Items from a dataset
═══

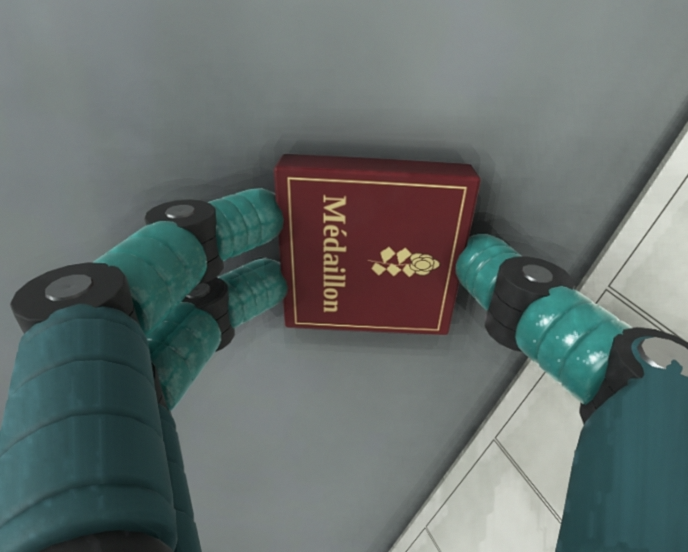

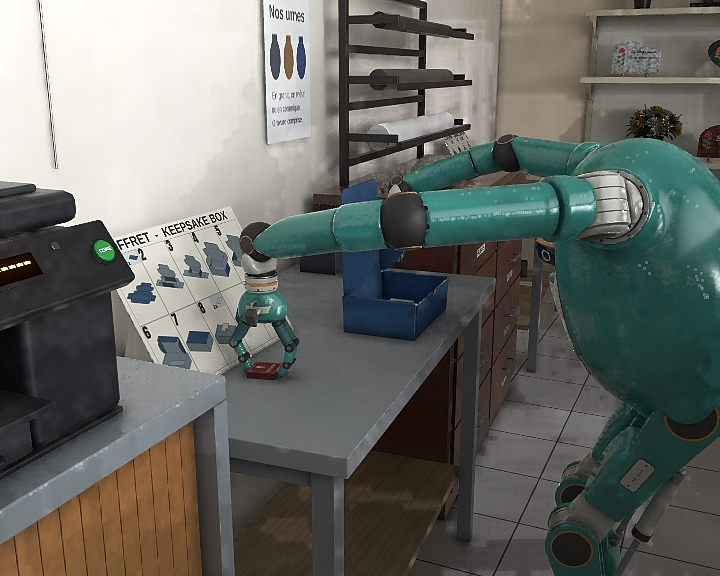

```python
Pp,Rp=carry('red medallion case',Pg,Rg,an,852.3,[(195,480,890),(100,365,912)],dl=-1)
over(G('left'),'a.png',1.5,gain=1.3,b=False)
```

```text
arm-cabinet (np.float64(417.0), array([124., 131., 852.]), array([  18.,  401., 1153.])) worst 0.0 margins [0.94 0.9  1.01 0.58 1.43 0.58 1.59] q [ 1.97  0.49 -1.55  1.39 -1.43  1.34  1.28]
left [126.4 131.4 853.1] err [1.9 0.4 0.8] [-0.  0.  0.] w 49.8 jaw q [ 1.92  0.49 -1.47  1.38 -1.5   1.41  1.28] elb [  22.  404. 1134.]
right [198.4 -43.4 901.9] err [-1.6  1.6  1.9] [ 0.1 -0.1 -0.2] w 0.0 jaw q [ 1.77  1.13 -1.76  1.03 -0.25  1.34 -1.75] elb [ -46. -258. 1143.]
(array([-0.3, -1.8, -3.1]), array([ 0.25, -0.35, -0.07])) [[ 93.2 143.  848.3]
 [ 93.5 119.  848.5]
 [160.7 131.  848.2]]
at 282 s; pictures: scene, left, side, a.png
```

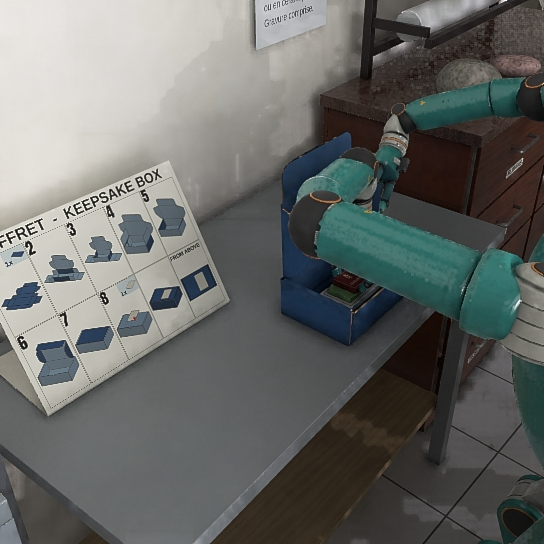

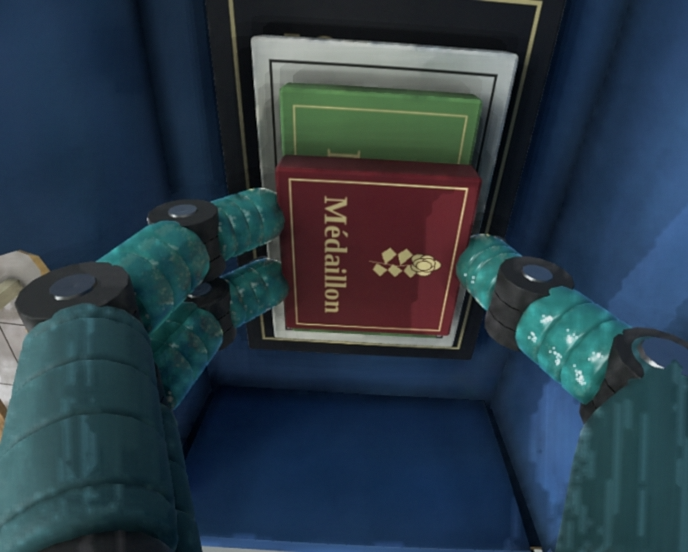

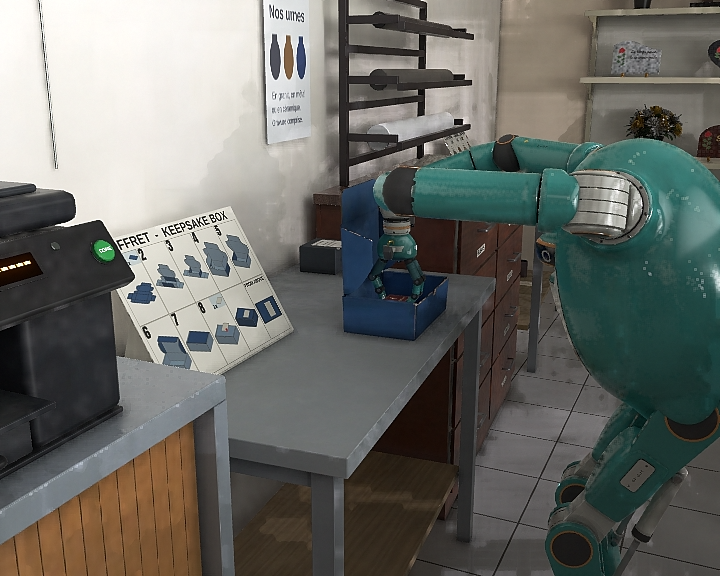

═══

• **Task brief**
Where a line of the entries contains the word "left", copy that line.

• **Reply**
over(G('left'),'a.png',1.5,gain=1.3,b=False)
left [126.4 131.4 853.1] err [1.9 0.4 0.8] [-0.  0.  0.] w 49.8 jaw q [ 1.92  0.49 -1.47  1.38 -1.5   1.41  1.28] elb [  22.  404. 1134.]
at 282 s; pictures: scene, left, side, a.png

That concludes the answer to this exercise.